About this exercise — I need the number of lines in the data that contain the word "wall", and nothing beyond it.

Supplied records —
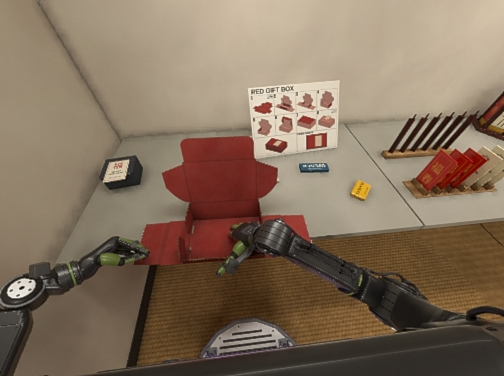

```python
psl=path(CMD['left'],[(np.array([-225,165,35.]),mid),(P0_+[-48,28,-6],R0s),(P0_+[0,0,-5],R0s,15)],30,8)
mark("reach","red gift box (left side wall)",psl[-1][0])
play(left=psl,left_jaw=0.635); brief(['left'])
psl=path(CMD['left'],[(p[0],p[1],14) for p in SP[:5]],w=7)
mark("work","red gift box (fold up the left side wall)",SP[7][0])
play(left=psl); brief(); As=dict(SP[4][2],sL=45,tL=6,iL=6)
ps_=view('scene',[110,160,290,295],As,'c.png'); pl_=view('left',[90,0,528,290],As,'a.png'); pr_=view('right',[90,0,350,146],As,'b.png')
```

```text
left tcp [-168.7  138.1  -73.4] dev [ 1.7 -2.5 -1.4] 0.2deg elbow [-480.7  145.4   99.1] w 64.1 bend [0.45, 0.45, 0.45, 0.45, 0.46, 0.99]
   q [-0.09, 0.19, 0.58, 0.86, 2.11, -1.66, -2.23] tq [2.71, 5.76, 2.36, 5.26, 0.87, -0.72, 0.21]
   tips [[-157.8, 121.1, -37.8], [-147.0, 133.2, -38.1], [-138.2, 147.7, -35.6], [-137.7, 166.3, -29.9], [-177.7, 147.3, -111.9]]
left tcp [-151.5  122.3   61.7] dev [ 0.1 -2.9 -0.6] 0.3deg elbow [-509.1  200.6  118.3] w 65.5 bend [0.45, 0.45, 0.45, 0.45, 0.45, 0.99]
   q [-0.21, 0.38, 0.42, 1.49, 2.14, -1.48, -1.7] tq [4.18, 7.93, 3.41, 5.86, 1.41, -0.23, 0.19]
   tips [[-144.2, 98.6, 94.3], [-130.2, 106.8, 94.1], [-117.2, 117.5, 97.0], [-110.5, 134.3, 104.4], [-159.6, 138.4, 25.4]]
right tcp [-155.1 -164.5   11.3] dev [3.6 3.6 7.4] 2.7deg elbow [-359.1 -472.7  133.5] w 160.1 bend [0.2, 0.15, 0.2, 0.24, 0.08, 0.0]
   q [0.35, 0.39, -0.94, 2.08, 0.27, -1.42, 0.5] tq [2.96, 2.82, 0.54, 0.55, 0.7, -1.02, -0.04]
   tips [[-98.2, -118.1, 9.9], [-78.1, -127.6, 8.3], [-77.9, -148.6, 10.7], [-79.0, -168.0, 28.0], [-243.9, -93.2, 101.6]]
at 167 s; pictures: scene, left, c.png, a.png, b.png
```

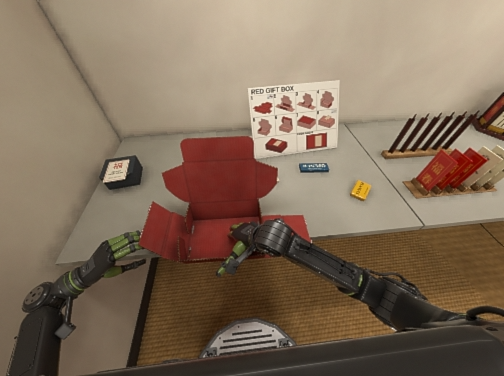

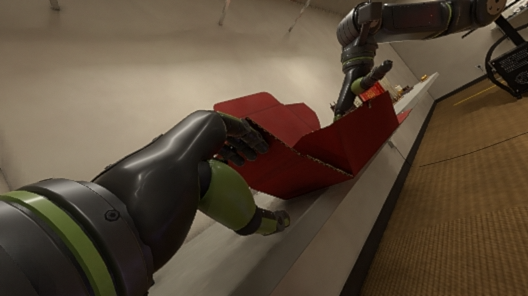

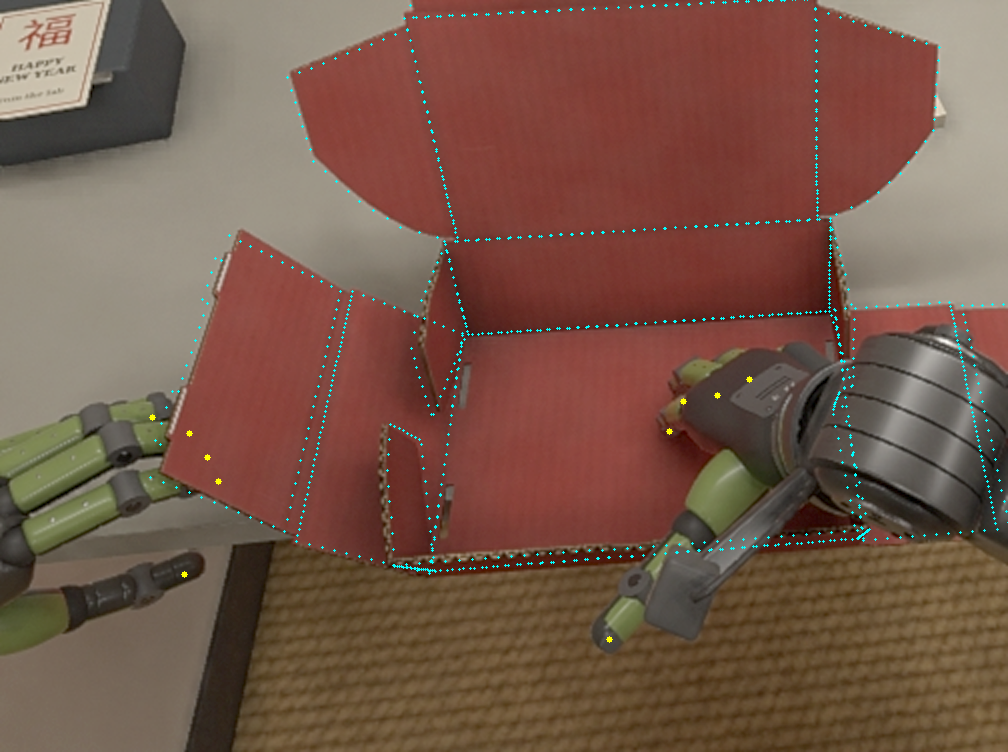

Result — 2